In the wake of a scandal over the treatment of workers who were invited to Britain during the Windrush period and their children, the government has apologised for “appalling” cases and vowed not to deport anyone wrongfully.

Sajid Javid, who became home secretary following Amber Rudd’s resignation, has distanced himself from the “hostile environment” and said only illegal migrants will be targeted.

The government had already rebranded Theresa May’s flagship policy as the “compliant” environment, but Ms Achiume said nothing would change as long as parts of the 2014 and 2016 Immigration Acts that underpin it remain in place.

“Efforts such as eliminating deportation targets can achieve only slight cosmetic changes to an immigration enforcement regime that has permeated almost all aspects of social life in the UK,” she added.

“A hostile environment ostensibly created for and formally restricted to irregular immigrants is in effect a hostile environment for all racial and ethnic communities ... both unconscious bias and conscious racial prejudice remain alive and well.”

“The structural socioeconomic exclusion of racial and ethnic minority communities in the United Kingdom is striking,” Ms Achiume added.

“The harsh reality is that race, ethnicity, religion, gender, disability status and related categories all continue to determine the life chances and wellbeing of people in Britain in ways that are unacceptable and in many cases unlawful. Austerity measures have been disproportionately detrimental to racial and ethnic minority communities ... making women of colour the worst affected.”

She called on the government to subject all proposed fiscal policies to equality impact assessments that could flag any racial imbalances before they are brought in.

Weeks after a UN panel raised serious concern over the deaths of a “disproportionate number” of black and minority ethnic people in police custody, Ms Achiume hit out at inequality in the criminal justice system.

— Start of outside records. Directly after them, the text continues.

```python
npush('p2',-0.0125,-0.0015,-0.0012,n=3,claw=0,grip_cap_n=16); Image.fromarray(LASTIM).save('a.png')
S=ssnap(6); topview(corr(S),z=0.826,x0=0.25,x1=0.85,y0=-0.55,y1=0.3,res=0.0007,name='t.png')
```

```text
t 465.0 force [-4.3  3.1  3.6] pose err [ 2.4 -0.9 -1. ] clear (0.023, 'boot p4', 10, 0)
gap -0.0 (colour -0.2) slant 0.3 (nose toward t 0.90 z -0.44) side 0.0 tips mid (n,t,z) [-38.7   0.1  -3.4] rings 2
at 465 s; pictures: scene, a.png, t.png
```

She also said a “national panic” over terrorism was driving Islamophobia and called for the government’s Prevent counter-extremism programme to be suspended and reviewed.

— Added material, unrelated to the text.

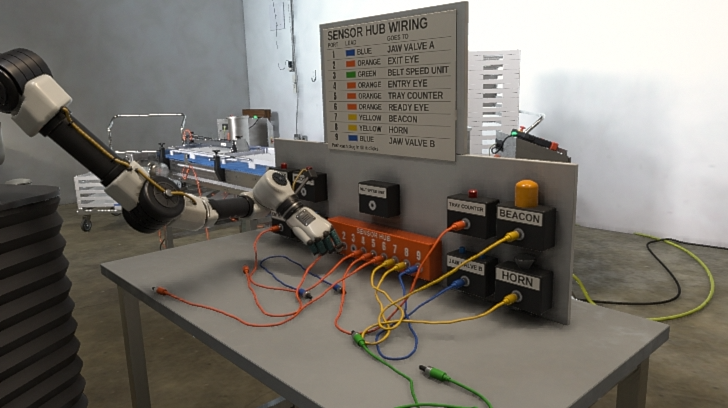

Ms Achiume concluded that although the UK had shown leadership in some areas of racial equality, including the prime minister’s race disparity audit, the government still has “much to do”.

“I hope that this is only the first step towards transforming formal government commitments into reality, especially for those who experience the highest levels of exclusion, subordination and discrimination on the basis of their race or ethnicity,” she said.

A government spokesperson said: “We note that the Special Rapporteur commended UK legislation and policy to tackle direct and indirect racial discrimination, and that in her end of mission statement she welcomed the Race Disparity Audit as ‘a remarkable step towards transforming formal commitments to racial equality into reality’.

”We have made great progress, but the Prime Minister is clear that if there is no rational explanation for ethnic disparities, then we – as a society – must take action to change them. That is precisely what we will do.”